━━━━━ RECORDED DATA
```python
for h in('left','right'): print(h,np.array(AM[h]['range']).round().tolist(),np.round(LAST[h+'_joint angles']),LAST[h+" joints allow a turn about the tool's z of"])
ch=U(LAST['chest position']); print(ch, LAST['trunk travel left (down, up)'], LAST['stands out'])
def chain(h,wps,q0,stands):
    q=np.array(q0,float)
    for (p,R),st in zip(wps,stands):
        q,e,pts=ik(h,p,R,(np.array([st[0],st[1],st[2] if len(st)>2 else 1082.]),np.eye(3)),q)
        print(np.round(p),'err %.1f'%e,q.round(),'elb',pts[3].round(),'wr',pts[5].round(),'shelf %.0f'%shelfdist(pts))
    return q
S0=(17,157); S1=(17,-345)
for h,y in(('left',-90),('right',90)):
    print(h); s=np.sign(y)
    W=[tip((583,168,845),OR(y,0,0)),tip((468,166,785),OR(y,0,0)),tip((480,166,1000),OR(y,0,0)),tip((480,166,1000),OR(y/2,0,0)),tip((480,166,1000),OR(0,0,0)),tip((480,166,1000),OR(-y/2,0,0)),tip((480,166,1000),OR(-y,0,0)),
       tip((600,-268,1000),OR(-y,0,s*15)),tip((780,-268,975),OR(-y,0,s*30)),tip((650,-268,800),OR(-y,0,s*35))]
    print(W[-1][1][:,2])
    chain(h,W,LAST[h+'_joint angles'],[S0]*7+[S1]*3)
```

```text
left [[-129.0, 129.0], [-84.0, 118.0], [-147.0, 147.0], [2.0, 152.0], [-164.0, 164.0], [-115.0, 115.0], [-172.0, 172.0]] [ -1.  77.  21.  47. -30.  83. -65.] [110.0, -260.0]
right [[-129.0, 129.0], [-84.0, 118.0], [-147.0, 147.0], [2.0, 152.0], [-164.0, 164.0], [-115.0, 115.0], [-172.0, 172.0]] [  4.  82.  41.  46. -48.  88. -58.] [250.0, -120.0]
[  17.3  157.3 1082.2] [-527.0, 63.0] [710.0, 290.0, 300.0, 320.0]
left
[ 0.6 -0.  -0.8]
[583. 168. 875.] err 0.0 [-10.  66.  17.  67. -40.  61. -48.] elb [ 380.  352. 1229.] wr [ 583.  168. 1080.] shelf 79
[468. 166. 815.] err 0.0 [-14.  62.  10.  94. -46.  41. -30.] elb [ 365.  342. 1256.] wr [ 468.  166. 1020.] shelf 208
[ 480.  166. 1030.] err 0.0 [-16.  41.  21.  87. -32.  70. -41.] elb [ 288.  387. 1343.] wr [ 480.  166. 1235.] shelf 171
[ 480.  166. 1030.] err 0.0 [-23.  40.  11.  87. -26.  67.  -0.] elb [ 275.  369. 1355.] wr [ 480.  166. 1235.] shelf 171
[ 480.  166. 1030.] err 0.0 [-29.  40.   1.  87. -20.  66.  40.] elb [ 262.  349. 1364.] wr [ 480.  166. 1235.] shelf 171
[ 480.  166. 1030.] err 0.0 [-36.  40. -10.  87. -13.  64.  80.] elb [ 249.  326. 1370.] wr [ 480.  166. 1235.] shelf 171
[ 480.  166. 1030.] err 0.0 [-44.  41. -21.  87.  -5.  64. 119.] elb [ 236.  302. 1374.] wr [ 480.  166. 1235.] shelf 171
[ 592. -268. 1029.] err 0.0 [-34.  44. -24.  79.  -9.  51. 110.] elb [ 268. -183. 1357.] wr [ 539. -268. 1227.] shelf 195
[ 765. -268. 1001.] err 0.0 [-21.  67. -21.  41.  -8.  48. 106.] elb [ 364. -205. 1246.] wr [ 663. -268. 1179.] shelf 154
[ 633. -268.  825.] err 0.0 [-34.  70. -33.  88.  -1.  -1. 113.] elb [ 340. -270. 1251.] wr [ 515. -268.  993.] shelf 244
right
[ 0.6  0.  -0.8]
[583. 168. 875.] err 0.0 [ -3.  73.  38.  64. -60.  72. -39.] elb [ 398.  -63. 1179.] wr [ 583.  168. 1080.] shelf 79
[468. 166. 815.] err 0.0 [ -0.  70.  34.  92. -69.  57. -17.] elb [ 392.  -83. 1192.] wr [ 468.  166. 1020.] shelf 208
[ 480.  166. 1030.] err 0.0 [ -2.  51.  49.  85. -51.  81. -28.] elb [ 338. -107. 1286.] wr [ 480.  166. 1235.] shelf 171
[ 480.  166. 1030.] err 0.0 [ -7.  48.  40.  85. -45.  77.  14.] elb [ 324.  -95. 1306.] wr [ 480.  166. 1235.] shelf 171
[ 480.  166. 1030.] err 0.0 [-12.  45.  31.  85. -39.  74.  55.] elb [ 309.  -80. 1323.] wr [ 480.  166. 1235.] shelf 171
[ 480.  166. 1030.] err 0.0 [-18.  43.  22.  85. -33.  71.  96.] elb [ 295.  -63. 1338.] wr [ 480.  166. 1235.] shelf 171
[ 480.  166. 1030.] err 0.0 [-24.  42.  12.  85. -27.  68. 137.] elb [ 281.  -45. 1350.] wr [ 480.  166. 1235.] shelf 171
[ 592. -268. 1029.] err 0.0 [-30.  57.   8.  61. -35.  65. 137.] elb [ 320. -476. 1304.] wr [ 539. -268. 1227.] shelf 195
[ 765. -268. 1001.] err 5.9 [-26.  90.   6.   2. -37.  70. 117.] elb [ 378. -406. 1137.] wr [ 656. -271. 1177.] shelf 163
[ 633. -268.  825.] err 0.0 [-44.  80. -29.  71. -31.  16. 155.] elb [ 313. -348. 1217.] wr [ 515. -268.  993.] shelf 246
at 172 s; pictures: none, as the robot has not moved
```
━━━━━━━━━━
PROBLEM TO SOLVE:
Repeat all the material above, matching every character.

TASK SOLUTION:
```python
for h in('left','right'): print(h,np.array(AM[h]['range']).round().tolist(),np.round(LAST[h+'_joint angles']),LAST[h+" joints allow a turn about the tool's z of"])
ch=U(LAST['chest position']); print(ch, LAST['trunk travel left (down, up)'], LAST['stands out'])
def chain(h,wps,q0,stands):
    q=np.array(q0,float)
    for (p,R),st in zip(wps,stands):
        q,e,pts=ik(h,p,R,(np.array([st[0],st[1],st[2] if len(st)>2 else 1082.]),np.eye(3)),q)
        print(np.round(p),'err %.1f'%e,q.round(),'elb',pts[3].round(),'wr',pts[5].round(),'shelf %.0f'%shelfdist(pts))
    return q
S0=(17,157); S1=(17,-345)
for h,y in(('left',-90),('right',90)):
    print(h); s=np.sign(y)
    W=[tip((583,168,845),OR(y,0,0)),tip((468,166,785),OR(y,0,0)),tip((480,166,1000),OR(y,0,0)),tip((480,166,1000),OR(y/2,0,0)),tip((480,166,1000),OR(0,0,0)),tip((480,166,1000),OR(-y/2,0,0)),tip((480,166,1000),OR(-y,0,0)),
       tip((600,-268,1000),OR(-y,0,s*15)),tip((780,-268,975),OR(-y,0,s*30)),tip((650,-268,800),OR(-y,0,s*35))]
    print(W[-1][1][:,2])
    chain(h,W,LAST[h+'_joint angles'],[S0]*7+[S1]*3)
```

```text
left [[-129.0, 129.0], [-84.0, 118.0], [-147.0, 147.0], [2.0, 152.0], [-164.0, 164.0], [-115.0, 115.0], [-172.0, 172.0]] [ -1.  77.  21.  47. -30.  83. -65.] [110.0, -260.0]
right [[-129.0, 129.0], [-84.0, 118.0], [-147.0, 147.0], [2.0, 152.0], [-164.0, 164.0], [-115.0, 115.0], [-172.0, 172.0]] [  4.  82.  41.  46. -48.  88. -58.] [250.0, -120.0]
[  17.3  157.3 1082.2] [-527.0, 63.0] [710.0, 290.0, 300.0, 320.0]
left
[ 0.6 -0.  -0.8]
[583. 168. 875.] err 0.0 [-10.  66.  17.  67. -40.  61. -48.] elb [ 380.  352. 1229.] wr [ 583.  168. 1080.] shelf 79
[468. 166. 815.] err 0.0 [-14.  62.  10.  94. -46.  41. -30.] elb [ 365.  342. 1256.] wr [ 468.  166. 1020.] shelf 208
[ 480.  166. 1030.] err 0.0 [-16.  41.  21.  87. -32.  70. -41.] elb [ 288.  387. 1343.] wr [ 480.  166. 1235.] shelf 171
[ 480.  166. 1030.] err 0.0 [-23.  40.  11.  87. -26.  67.  -0.] elb [ 275.  369. 1355.] wr [ 480.  166. 1235.] shelf 171
[ 480.  166. 1030.] err 0.0 [-29.  40.   1.  87. -20.  66.  40.] elb [ 262.  349. 1364.] wr [ 480.  166. 1235.] shelf 171
[ 480.  166. 1030.] err 0.0 [-36.  40. -10.  87. -13.  64.  80.] elb [ 249.  326. 1370.] wr [ 480.  166. 1235.] shelf 171
[ 480.  166. 1030.] err 0.0 [-44.  41. -21.  87.  -5.  64. 119.] elb [ 236.  302. 1374.] wr [ 480.  166. 1235.] shelf 171
[ 592. -268. 1029.] err 0.0 [-34.  44. -24.  79.  -9.  51. 110.] elb [ 268. -183. 1357.] wr [ 539. -268. 1227.] shelf 195
[ 765. -268. 1001.] err 0.0 [-21.  67. -21.  41.  -8.  48. 106.] elb [ 364. -205. 1246.] wr [ 663. -268. 1179.] shelf 154
[ 633. -268.  825.] err 0.0 [-34.  70. -33.  88.  -1.  -1. 113.] elb [ 340. -270. 1251.] wr [ 515. -268.  993.] shelf 244
right
[ 0.6  0.  -0.8]
[583. 168. 875.] err 0.0 [ -3.  73.  38.  64. -60.  72. -39.] elb [ 398.  -63. 1179.] wr [ 583.  168. 1080.] shelf 79
[468. 166. 815.] err 0.0 [ -0.  70.  34.  92. -69.  57. -17.] elb [ 392.  -83. 1192.] wr [ 468.  166. 1020.] shelf 208
[ 480.  166. 1030.] err 0.0 [ -2.  51.  49.  85. -51.  81. -28.] elb [ 338. -107. 1286.] wr [ 480.  166. 1235.] shelf 171
[ 480.  166. 1030.] err 0.0 [ -7.  48.  40.  85. -45.  77.  14.] elb [ 324.  -95. 1306.] wr [ 480.  166. 1235.] shelf 171
[ 480.  166. 1030.] err 0.0 [-12.  45.  31.  85. -39.  74.  55.] elb [ 309.  -80. 1323.] wr [ 480.  166. 1235.] shelf 171
[ 480.  166. 1030.] err 0.0 [-18.  43.  22.  85. -33.  71.  96.] elb [ 295.  -63. 1338.] wr [ 480.  166. 1235.] shelf 171
[ 480.  166. 1030.] err 0.0 [-24.  42.  12.  85. -27.  68. 137.] elb [ 281.  -45. 1350.] wr [ 480.  166. 1235.] shelf 171
[ 592. -268. 1029.] err 0.0 [-30.  57.   8.  61. -35.  65. 137.] elb [ 320. -476. 1304.] wr [ 539. -268. 1227.] shelf 195
[ 765. -268. 1001.] err 5.9 [-26.  90.   6.   2. -37.  70. 117.] elb [ 378. -406. 1137.] wr [ 656. -271. 1177.] shelf 163
[ 633. -268.  825.] err 0.0 [-44.  80. -29.  71. -31.  16. 155.] elb [ 313. -348. 1217.] wr [ 515. -268.  993.] shelf 246
at 172 s; pictures: none, as the robot has not moved
```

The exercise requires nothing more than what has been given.